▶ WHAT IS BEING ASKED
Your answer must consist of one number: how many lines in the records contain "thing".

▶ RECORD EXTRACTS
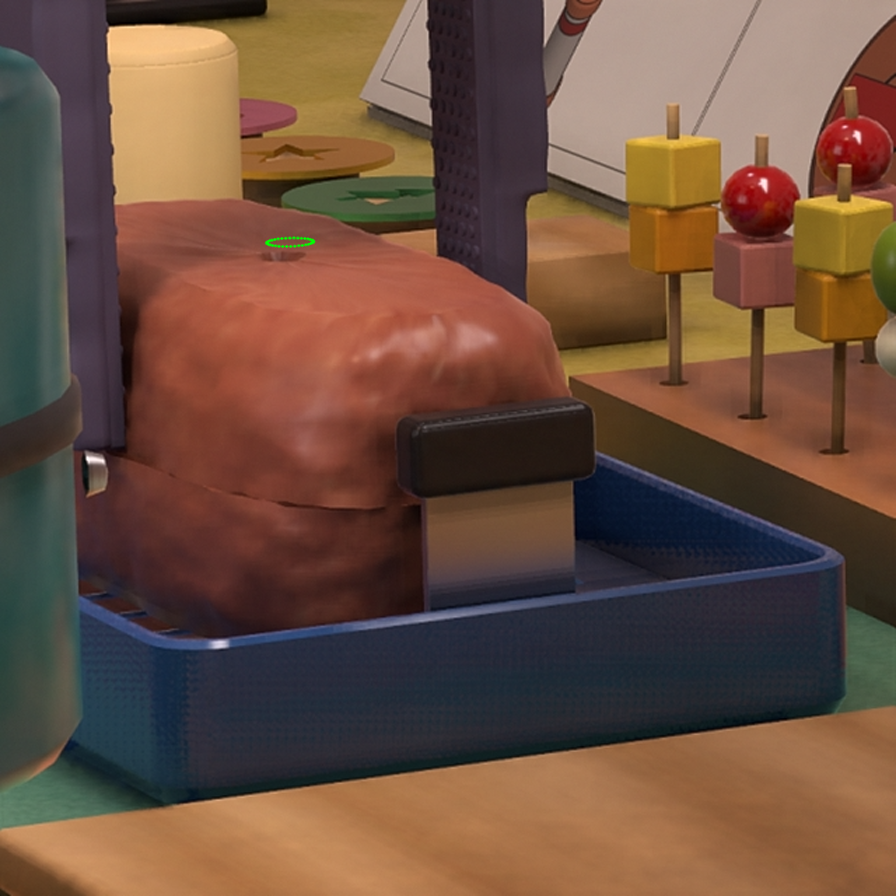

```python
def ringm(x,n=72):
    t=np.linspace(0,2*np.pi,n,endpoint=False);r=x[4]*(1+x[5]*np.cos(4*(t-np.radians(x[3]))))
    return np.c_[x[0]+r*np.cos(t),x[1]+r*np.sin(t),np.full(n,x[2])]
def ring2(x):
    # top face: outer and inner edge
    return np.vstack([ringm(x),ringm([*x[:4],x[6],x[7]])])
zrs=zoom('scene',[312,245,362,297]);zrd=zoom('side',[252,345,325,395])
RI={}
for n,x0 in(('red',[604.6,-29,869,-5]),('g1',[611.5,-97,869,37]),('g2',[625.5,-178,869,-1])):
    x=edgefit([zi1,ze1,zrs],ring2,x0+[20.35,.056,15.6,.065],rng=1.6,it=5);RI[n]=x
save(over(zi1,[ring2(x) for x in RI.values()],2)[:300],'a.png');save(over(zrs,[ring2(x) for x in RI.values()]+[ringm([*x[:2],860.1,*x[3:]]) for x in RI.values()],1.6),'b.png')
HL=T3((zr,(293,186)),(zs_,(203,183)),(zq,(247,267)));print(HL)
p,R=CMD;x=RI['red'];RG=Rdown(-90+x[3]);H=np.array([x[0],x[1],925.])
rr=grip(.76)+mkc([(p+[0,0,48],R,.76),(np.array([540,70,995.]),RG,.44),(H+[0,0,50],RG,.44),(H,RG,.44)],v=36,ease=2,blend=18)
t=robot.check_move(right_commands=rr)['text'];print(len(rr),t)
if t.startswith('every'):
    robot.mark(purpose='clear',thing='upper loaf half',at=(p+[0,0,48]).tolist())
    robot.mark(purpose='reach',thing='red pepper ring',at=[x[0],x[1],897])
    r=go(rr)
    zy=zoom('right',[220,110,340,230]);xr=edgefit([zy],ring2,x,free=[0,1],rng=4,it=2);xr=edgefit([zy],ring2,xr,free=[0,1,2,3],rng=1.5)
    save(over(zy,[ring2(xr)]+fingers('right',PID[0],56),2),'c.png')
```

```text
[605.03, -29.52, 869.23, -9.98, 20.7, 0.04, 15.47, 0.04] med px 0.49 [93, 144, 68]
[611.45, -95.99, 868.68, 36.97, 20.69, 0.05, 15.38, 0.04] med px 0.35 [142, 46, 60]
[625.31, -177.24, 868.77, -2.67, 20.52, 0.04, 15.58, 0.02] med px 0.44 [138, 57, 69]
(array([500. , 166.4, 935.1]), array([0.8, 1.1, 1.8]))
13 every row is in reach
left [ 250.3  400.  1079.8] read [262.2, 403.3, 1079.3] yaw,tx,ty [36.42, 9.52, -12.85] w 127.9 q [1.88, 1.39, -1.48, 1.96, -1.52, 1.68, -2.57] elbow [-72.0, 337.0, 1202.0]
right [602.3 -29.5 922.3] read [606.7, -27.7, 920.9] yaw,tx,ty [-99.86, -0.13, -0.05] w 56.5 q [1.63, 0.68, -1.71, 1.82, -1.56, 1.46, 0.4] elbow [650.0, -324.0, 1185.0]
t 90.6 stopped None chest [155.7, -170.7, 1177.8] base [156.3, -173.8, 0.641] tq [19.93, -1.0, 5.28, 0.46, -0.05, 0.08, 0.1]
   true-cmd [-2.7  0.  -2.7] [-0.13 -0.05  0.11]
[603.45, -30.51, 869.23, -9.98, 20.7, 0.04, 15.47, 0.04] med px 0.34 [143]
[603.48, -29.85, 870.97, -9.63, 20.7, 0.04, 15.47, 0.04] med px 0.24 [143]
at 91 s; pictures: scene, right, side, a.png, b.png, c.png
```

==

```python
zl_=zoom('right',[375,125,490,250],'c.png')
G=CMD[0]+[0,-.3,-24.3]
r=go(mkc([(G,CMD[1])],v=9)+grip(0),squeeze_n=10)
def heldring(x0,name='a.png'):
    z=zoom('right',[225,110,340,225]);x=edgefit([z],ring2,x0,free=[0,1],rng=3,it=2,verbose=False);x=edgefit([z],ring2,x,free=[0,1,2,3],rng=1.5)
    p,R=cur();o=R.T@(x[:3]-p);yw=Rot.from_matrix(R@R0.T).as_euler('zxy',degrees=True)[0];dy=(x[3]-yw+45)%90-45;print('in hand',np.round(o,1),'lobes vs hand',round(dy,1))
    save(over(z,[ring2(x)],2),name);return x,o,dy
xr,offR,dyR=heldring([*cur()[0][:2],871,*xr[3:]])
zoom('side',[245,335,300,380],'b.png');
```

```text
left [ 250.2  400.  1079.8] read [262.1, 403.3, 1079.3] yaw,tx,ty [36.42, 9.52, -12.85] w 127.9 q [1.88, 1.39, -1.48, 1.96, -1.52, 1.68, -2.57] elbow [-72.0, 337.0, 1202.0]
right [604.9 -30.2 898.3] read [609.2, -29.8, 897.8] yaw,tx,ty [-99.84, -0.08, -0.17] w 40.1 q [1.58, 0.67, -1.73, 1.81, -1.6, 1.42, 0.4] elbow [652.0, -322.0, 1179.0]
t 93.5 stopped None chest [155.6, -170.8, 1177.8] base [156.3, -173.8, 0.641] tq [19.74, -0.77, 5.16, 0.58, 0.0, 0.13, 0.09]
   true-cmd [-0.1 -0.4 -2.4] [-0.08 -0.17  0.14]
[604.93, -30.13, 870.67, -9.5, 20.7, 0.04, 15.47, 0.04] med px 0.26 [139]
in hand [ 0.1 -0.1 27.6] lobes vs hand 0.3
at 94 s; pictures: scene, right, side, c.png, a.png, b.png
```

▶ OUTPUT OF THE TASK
2